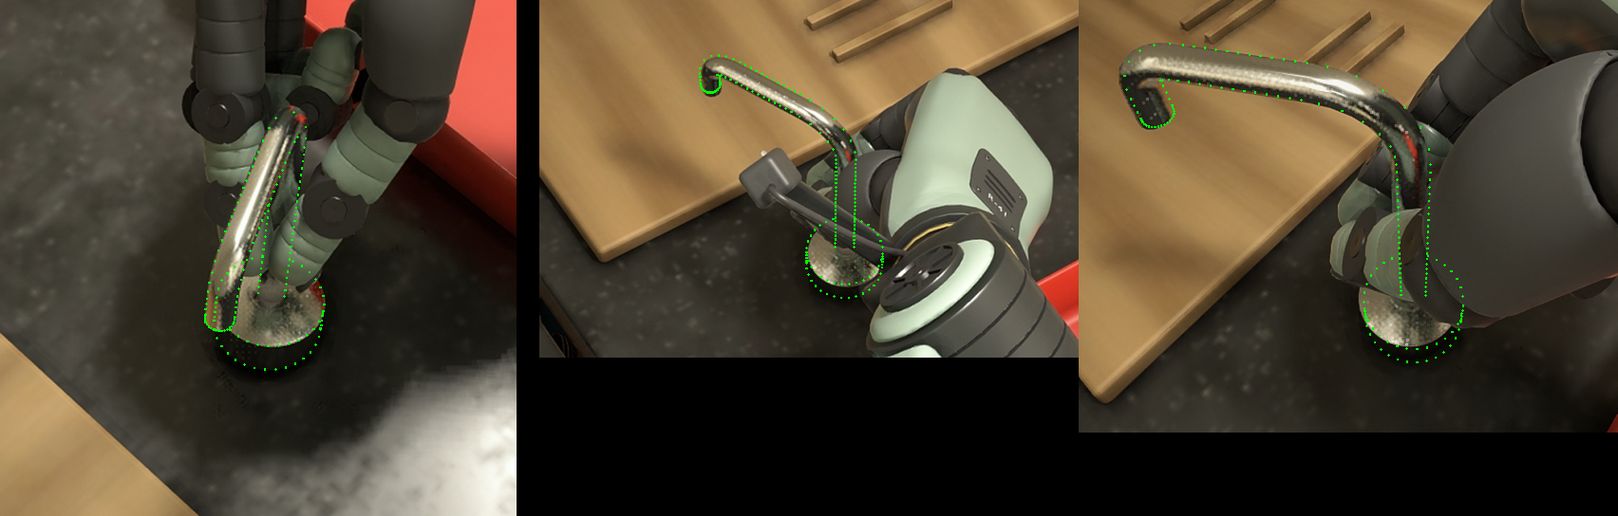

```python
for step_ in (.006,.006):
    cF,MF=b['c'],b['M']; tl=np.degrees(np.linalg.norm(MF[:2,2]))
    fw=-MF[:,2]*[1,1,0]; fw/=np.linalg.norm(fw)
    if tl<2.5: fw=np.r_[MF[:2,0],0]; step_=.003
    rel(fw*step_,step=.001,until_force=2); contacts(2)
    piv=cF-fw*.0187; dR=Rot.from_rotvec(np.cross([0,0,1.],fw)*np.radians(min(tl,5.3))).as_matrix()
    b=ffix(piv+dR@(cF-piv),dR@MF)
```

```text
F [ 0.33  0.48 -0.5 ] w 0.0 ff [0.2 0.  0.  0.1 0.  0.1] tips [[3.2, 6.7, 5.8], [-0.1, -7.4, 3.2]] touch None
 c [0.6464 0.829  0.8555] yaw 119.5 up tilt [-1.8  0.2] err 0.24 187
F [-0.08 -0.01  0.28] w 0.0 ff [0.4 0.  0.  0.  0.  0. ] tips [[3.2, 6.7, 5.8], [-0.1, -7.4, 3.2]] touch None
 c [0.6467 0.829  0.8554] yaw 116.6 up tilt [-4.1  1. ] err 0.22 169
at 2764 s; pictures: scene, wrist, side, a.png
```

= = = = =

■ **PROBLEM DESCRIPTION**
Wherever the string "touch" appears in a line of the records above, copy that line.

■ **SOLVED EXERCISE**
F [ 0.33  0.48 -0.5 ] w 0.0 ff [0.2 0.  0.  0.1 0.  0.1] tips [[3.2, 6.7, 5.8], [-0.1, -7.4, 3.2]] touch None
F [-0.08 -0.01  0.28] w 0.0 ff [0.4 0.  0.  0.  0.  0. ] tips [[3.2, 6.7, 5.8], [-0.1, -7.4, 3.2]] touch None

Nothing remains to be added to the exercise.